The intensity of the light ∝  width of the slit (W)

\(\frac{{{W_1}}}{{{W_2}}} = \frac{{{I_1}}}{{{I_2}}}\)

Intensity ∝ square of the amplitude

\(\frac{{{W_1}}}{{{W_2}}} = \frac{{{I_1}}}{{{I_2}}} = \frac{{a_1^2}}{{a_2^2}}\)

\( \frac{{{I_{max}}}}{{{I_{min}}}} = \frac{{{{\left( {{a_1} + {a_2}} \right)}^2}}}{{{{\left( {{a_1} - {a_2}} \right)}^2}}} \)

Calculation:

Given that, I= 25, I2 = 9

\(\frac{{{I_1}}}{{{I_2}}} = \frac{{25}}{9}\)

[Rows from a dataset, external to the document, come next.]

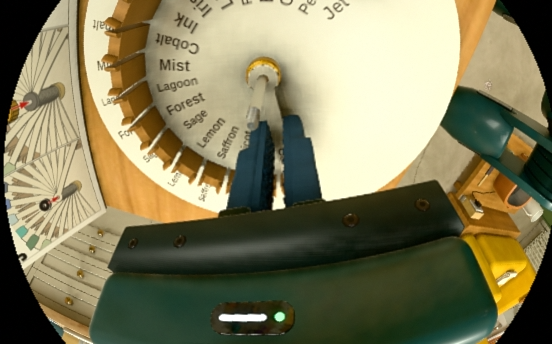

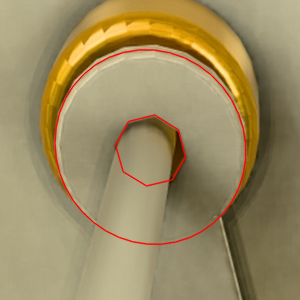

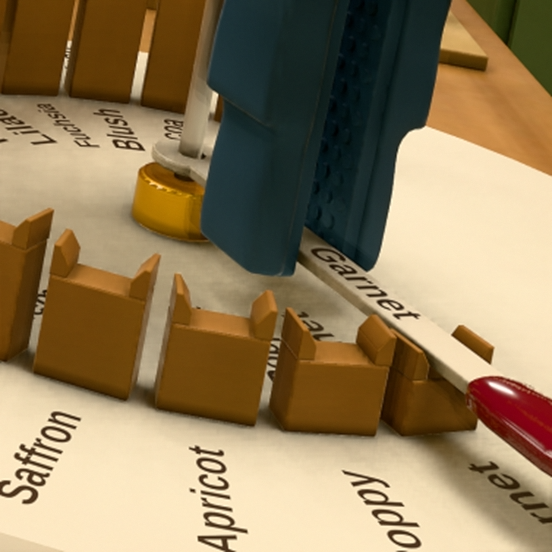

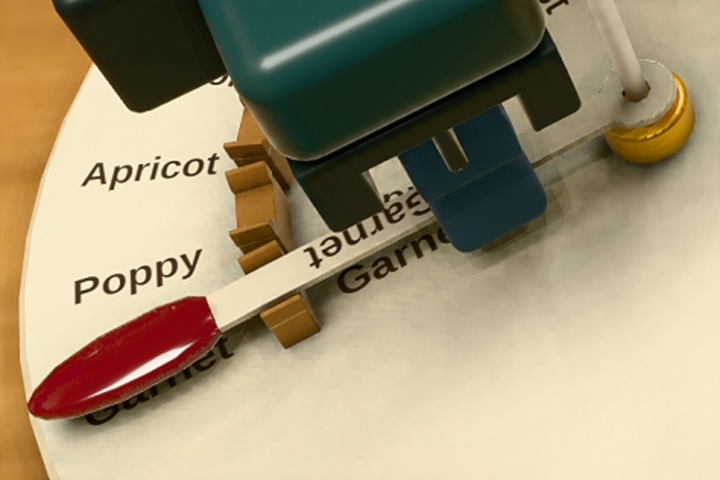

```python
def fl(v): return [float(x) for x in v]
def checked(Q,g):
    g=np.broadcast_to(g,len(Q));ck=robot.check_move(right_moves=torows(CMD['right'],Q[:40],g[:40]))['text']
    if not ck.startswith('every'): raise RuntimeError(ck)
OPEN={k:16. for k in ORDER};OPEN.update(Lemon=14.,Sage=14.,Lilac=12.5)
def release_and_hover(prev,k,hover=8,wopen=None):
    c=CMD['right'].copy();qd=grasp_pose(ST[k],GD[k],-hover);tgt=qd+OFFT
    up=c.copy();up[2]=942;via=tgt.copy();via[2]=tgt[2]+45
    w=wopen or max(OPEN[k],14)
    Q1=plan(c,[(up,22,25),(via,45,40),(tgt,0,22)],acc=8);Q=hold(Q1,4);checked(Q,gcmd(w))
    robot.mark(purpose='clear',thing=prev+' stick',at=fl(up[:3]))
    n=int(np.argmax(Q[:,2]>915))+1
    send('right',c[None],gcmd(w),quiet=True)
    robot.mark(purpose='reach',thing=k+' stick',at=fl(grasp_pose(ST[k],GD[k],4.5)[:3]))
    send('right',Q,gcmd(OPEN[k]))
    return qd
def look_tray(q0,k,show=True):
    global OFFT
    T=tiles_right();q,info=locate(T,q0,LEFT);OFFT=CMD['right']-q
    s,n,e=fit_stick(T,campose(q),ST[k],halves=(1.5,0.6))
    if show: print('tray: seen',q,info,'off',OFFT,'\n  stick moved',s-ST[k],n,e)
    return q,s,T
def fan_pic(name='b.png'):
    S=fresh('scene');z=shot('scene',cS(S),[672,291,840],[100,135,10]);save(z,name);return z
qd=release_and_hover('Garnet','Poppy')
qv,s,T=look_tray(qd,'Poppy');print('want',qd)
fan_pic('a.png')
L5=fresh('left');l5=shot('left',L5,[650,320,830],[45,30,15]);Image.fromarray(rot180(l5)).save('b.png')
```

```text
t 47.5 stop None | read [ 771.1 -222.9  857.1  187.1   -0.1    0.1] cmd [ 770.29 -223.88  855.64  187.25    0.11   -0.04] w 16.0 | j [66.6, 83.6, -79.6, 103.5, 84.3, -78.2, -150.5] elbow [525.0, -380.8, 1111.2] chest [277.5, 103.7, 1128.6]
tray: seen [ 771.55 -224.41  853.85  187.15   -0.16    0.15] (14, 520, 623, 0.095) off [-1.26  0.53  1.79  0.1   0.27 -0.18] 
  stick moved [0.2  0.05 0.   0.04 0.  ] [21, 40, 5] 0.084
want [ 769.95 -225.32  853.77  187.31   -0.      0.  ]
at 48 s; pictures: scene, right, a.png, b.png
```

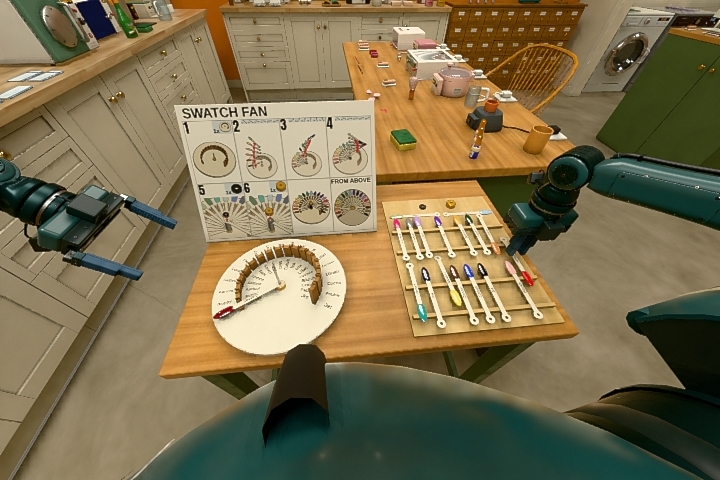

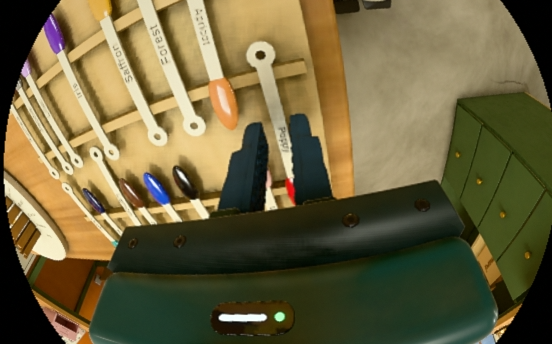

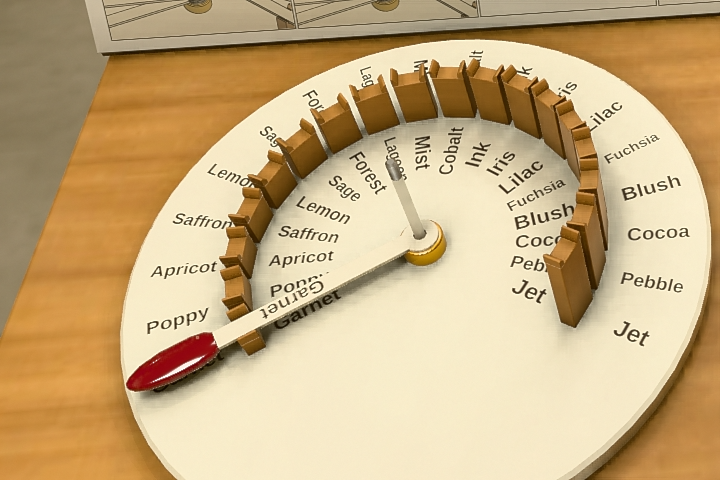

\(\begin{array}{l} \frac{{{I_1}}}{{{I_2}}} = \frac{{a_1^2}}{{a_2^2}} = \frac{{25}}{9}\Rightarrow \frac{{{a_1}}}{{{a_2}}} = \frac{5}{3} \end{array}\)

\(\begin{array}{l} \frac{{{I_{max}}}}{{{I_{min}}}} = \frac{{{{\left( {{a_1} + {a_2}} \right)}^2}}}{{{{\left( {{a_1} - {a_2}} \right)}^2}}} = \frac{{{{\left( {\frac{{{a_1}}}{{{a_2}}} + 1} \right)}^2}}}{{{{\left( {\frac{{{a_1}}}{{{a_2}}} - 1} \right)}^2}}} = \frac{{{{\left( {\frac{5}{3} + 1} \right)}^2}}}{{{{\left( {\frac{5}{3} - 1} \right)}^2}}} = {\left( {\frac{8}{2}} \right)^2} = \frac{64}{4} \end{array}\)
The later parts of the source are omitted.